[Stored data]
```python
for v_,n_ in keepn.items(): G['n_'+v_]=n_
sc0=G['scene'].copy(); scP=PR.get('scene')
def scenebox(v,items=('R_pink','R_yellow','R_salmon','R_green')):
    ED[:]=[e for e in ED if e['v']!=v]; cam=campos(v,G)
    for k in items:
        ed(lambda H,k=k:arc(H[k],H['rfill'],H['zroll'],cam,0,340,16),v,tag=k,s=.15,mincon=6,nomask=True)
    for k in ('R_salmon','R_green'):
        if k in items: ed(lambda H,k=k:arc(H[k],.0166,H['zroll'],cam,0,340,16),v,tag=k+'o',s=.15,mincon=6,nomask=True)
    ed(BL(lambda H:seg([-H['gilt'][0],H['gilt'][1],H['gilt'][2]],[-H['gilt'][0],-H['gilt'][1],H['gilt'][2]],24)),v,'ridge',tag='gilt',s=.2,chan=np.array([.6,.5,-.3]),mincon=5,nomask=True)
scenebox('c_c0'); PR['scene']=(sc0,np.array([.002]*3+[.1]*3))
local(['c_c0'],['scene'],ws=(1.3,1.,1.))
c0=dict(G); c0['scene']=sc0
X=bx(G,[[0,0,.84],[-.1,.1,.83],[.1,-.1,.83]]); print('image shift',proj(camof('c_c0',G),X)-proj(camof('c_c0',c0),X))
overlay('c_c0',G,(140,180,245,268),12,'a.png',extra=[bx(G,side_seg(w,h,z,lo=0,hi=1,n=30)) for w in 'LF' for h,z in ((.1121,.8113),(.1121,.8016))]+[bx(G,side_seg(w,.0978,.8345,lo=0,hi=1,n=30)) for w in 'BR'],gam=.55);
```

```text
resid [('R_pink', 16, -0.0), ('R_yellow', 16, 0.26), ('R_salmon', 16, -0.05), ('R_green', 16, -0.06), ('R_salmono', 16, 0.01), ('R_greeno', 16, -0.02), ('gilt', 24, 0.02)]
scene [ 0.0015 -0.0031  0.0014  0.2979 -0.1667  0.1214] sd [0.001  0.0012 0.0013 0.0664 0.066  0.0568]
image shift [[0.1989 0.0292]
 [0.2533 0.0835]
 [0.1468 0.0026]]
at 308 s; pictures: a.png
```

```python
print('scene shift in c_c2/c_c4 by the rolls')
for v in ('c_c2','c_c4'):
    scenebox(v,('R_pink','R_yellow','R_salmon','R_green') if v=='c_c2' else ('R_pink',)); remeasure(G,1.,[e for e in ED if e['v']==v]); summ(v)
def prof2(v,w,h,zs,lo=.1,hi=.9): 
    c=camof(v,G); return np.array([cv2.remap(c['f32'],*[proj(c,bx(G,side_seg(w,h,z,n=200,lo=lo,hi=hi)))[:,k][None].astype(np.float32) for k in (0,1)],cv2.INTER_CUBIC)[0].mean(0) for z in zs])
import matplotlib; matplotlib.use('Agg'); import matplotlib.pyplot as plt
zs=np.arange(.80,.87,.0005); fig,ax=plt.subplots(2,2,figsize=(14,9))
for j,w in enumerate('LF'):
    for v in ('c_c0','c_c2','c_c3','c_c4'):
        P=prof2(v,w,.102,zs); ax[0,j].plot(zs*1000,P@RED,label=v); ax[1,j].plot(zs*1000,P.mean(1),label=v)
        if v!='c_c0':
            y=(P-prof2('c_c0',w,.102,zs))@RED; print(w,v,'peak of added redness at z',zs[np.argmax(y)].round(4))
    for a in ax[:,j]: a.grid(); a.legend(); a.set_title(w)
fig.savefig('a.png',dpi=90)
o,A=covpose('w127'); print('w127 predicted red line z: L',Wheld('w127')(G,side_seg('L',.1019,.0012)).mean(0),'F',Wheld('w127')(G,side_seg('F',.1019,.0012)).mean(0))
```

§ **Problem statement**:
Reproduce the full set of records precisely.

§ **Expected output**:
```python
for v_,n_ in keepn.items(): G['n_'+v_]=n_
sc0=G['scene'].copy(); scP=PR.get('scene')
def scenebox(v,items=('R_pink','R_yellow','R_salmon','R_green')):
    ED[:]=[e for e in ED if e['v']!=v]; cam=campos(v,G)
    for k in items:
        ed(lambda H,k=k:arc(H[k],H['rfill'],H['zroll'],cam,0,340,16),v,tag=k,s=.15,mincon=6,nomask=True)
    for k in ('R_salmon','R_green'):
        if k in items: ed(lambda H,k=k:arc(H[k],.0166,H['zroll'],cam,0,340,16),v,tag=k+'o',s=.15,mincon=6,nomask=True)
    ed(BL(lambda H:seg([-H['gilt'][0],H['gilt'][1],H['gilt'][2]],[-H['gilt'][0],-H['gilt'][1],H['gilt'][2]],24)),v,'ridge',tag='gilt',s=.2,chan=np.array([.6,.5,-.3]),mincon=5,nomask=True)
scenebox('c_c0'); PR['scene']=(sc0,np.array([.002]*3+[.1]*3))
local(['c_c0'],['scene'],ws=(1.3,1.,1.))
c0=dict(G); c0['scene']=sc0
X=bx(G,[[0,0,.84],[-.1,.1,.83],[.1,-.1,.83]]); print('image shift',proj(camof('c_c0',G),X)-proj(camof('c_c0',c0),X))
overlay('c_c0',G,(140,180,245,268),12,'a.png',extra=[bx(G,side_seg(w,h,z,lo=0,hi=1,n=30)) for w in 'LF' for h,z in ((.1121,.8113),(.1121,.8016))]+[bx(G,side_seg(w,.0978,.8345,lo=0,hi=1,n=30)) for w in 'BR'],gam=.55);
```

```text
resid [('R_pink', 16, -0.0), ('R_yellow', 16, 0.26), ('R_salmon', 16, -0.05), ('R_green', 16, -0.06), ('R_salmono', 16, 0.01), ('R_greeno', 16, -0.02), ('gilt', 24, 0.02)]
scene [ 0.0015 -0.0031  0.0014  0.2979 -0.1667  0.1214] sd [0.001  0.0012 0.0013 0.0664 0.066  0.0568]
image shift [[0.1989 0.0292]
 [0.2533 0.0835]
 [0.1468 0.0026]]
at 308 s; pictures: a.png
```

```python
print('scene shift in c_c2/c_c4 by the rolls')
for v in ('c_c2','c_c4'):
    scenebox(v,('R_pink','R_yellow','R_salmon','R_green') if v=='c_c2' else ('R_pink',)); remeasure(G,1.,[e for e in ED if e['v']==v]); summ(v)
def prof2(v,w,h,zs,lo=.1,hi=.9): 
    c=camof(v,G); return np.array([cv2.remap(c['f32'],*[proj(c,bx(G,side_seg(w,h,z,n=200,lo=lo,hi=hi)))[:,k][None].astype(np.float32) for k in (0,1)],cv2.INTER_CUBIC)[0].mean(0) for z in zs])
import matplotlib; matplotlib.use('Agg'); import matplotlib.pyplot as plt
zs=np.arange(.80,.87,.0005); fig,ax=plt.subplots(2,2,figsize=(14,9))
for j,w in enumerate('LF'):
    for v in ('c_c0','c_c2','c_c3','c_c4'):
        P=prof2(v,w,.102,zs); ax[0,j].plot(zs*1000,P@RED,label=v); ax[1,j].plot(zs*1000,P.mean(1),label=v)
        if v!='c_c0':
            y=(P-prof2('c_c0',w,.102,zs))@RED; print(w,v,'peak of added redness at z',zs[np.argmax(y)].round(4))
    for a in ax[:,j]: a.grid(); a.legend(); a.set_title(w)
fig.savefig('a.png',dpi=90)
o,A=covpose('w127'); print('w127 predicted red line z: L',Wheld('w127')(G,side_seg('L',.1019,.0012)).mean(0),'F',Wheld('w127')(G,side_seg('F',.1019,.0012)).mean(0))
```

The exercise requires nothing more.